Friday, 31 January 2020

A Global Emergency – WHO.


Baltic Dry Index. 498 -27  Brent Crude 59.35 Spot Gold 1574

Brexit  Freedom Day Arrives!!!
Trump’s Nuclear China Tariffs Now in effect.
The USA v EU trade war started October 18.

The World Health Organization on Thursday declared a global emergency as the virus spread to more countries.

Last Friday we wrote:

Now comes the nervous wait in global stock and commodity markets, to see what happens next in China with the new coronavirus.

If its spread is largely contained, with little impact outside of China, by the end of next week it will just have been yet more background noise.

If it starts spreading widely across China due to all the travel in China for next week’s Lunar New Year celebrations, by the end of next week we could start to see international travel restrictions on China, and a rising impact on the Chinese economy and with it the global economy.

This Friday, the virus is far from contained, is spreading outside of China, and inside China seems poised to wreak economic havoc. If the virus spreads into India or Africa, where health care systems are relatively basic, “a global emergency” will turn into a global catastrophe.

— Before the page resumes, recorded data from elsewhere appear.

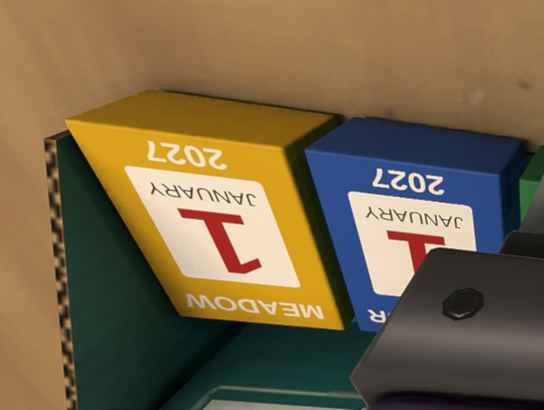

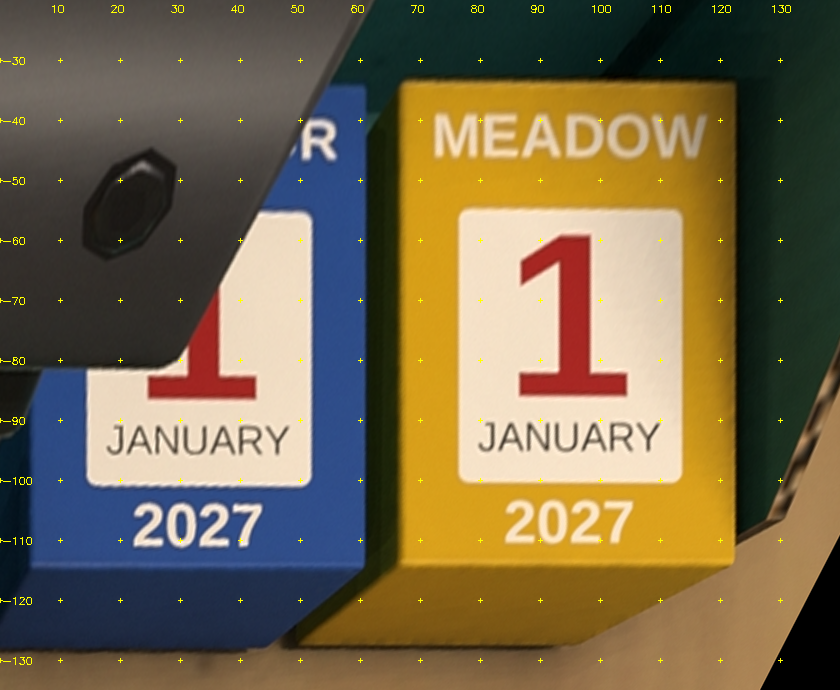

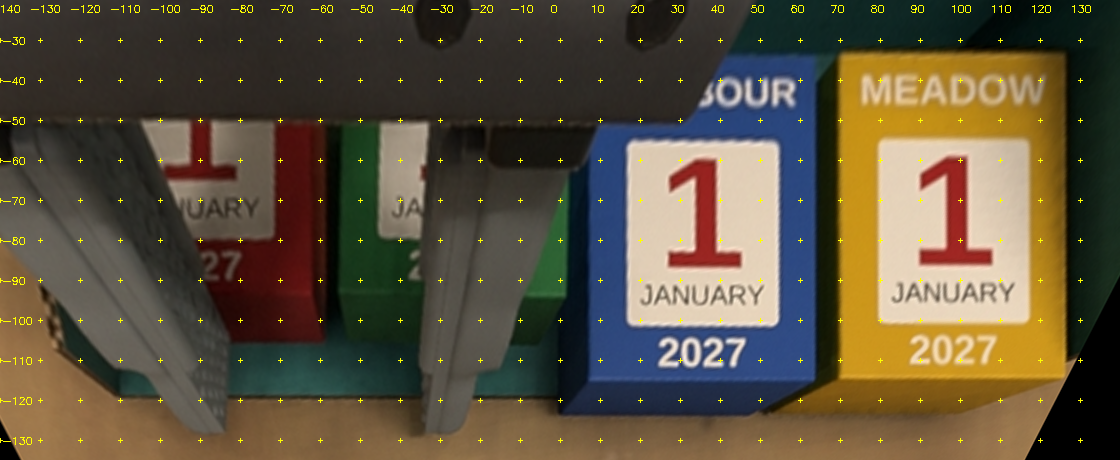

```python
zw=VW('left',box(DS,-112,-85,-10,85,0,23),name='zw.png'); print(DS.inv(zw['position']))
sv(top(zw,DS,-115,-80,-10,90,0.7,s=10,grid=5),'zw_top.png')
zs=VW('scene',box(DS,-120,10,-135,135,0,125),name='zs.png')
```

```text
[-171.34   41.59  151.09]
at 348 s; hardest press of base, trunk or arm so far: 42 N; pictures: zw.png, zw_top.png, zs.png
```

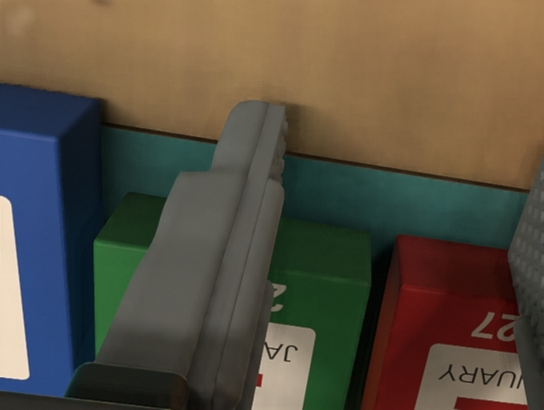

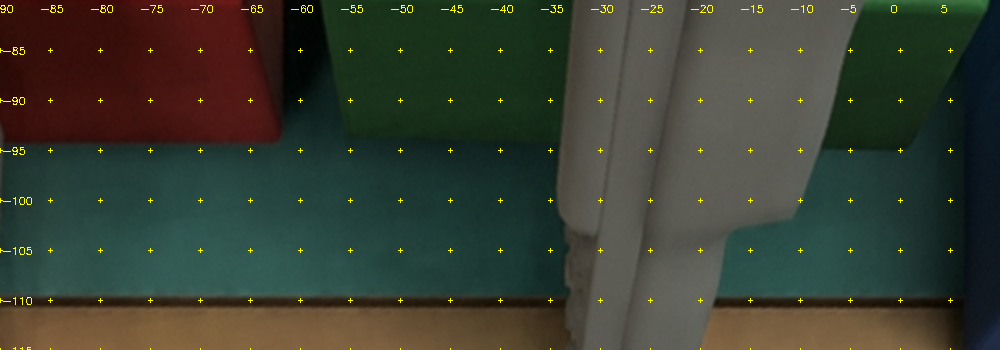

Last Friday the World Health Organisation flopped out, failing to recognise the extent of the coronavirus problem.

Markets had steadied overnight, as investors took some solace from the World Health Organisation labelling the outbreak an emergency for China, where 25 people have died and at least 800 have been infected, but not, as yet, for the rest of the world. 

One week too late, yesterday they moved to shut the stable door.

The death toll in Hubei, the Chinese province at the center of the epidemic, had risen to 204 and there were 9,692 cases of infection nationally as of Thursday, Chinese health authorities said. A total of 129 cases have been reported in 22 other countries and regions, with no deaths outside China.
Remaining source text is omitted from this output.